Recently, and as he had repeatedly promised, Mr K has turned his attention to psychiatric drugs, especially in childhood. Now it has to be remembered that on a cost-benefit analysis, psychiatric treatment isn’t in the same class as mass immunisation, even though we now spend vastly more on psychiatric drugs than we do on immunity. Assume that 15% of Australians over 16 take the drugs; that’s 3.3million; a dozen scripts each per year at $20 per script gives the princely sum of nearly $800million a year (it’s probably a lot more). That’s a lot of money but are there other costs? Yes, there are many other costs, mainly weight gain and other metabolic disturbances, neurologic side effects such as akathisia and tardive dyskinesia, the risks of a manic attack, and the intangible cost of losing sexual interest and drive.
After all that expense, what’s the benefit of so many people taking all these drugs? This is where the problems start because the answer is: precious little. Are people better off for being fat and sexually inert, do they function better, are there fewer suicides and so on? More to the point, could we get by without them? Could people do something different to get a better outcome? The answer is yes, they would but there’s one problem that stands in the way. It’s called psychiatry. Predictably, psychiatrists have reacted badly to the suggestion that they are “overprescribing, overmedicating, overmedicalising” and so on, even though the evidence is very clear. Trouble is, it threatens their business model which is based on putting ever more people on ever more powerful and expensive drugs for longer and longer.
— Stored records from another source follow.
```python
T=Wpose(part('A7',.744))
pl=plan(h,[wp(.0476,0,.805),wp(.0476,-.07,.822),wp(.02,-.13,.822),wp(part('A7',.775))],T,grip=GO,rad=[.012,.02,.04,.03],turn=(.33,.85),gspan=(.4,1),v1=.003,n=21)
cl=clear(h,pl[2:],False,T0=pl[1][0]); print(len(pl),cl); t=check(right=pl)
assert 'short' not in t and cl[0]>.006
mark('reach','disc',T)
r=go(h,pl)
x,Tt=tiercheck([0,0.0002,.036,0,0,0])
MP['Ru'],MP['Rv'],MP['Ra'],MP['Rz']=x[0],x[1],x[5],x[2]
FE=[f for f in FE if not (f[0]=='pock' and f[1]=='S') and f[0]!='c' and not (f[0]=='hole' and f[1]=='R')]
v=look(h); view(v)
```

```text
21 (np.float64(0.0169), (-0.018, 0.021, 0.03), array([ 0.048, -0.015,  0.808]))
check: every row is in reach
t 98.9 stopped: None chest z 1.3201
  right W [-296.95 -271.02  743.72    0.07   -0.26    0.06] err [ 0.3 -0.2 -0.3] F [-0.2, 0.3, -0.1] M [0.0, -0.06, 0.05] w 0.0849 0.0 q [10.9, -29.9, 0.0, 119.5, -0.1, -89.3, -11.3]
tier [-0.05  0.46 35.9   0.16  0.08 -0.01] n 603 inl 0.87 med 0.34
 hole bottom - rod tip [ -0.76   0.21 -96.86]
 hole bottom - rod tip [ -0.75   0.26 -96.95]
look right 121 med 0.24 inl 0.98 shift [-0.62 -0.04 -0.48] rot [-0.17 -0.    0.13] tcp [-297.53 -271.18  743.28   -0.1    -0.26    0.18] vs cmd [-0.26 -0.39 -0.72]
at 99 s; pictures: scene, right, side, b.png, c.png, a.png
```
When the drugs are of a type that induces dependency, then their business model is a winner. But is it science? When it comes to the class of stimulant drugs handed out for alleged ADHD, about 600,000 people are taking them, over ten times as many as 20 years ago (brand name Ritalin costs about $100 for 60x10mg tablets, $500 a year, $300million a year and rising fast; in the US, it’s 3-5 times as much). Is that science? Well, we know one thing: trying to prevent people questioning this, trying to suppress open debate, as mainstream psychiatry routinely does, is most definitely not science.
It didn’t take long for the mainstream to react to Mr Kennedy. Coincidently, a major opinion piece surfaced in the British Journal of Psychiatry, reporting on about a year’s work on deprescribing in affective disorder, meaning depression and bipolar disorder [1]. Using what is called a Delphi study, some 45 carefully selected experts offered their views on how and when people should be taken off psychiatric drugs. The Delphi process circulates a series of questions to the group and, after several rounds, assembles a group opinion that they can all agree with. They concluded that most people should stay on their drugs in the long term but a few could be gingerly reduced as an experiment. Given that the people they chose were all absolutely convinced that drugs are the only way to go, and given their conflicts of interest, they were never going to say anything else.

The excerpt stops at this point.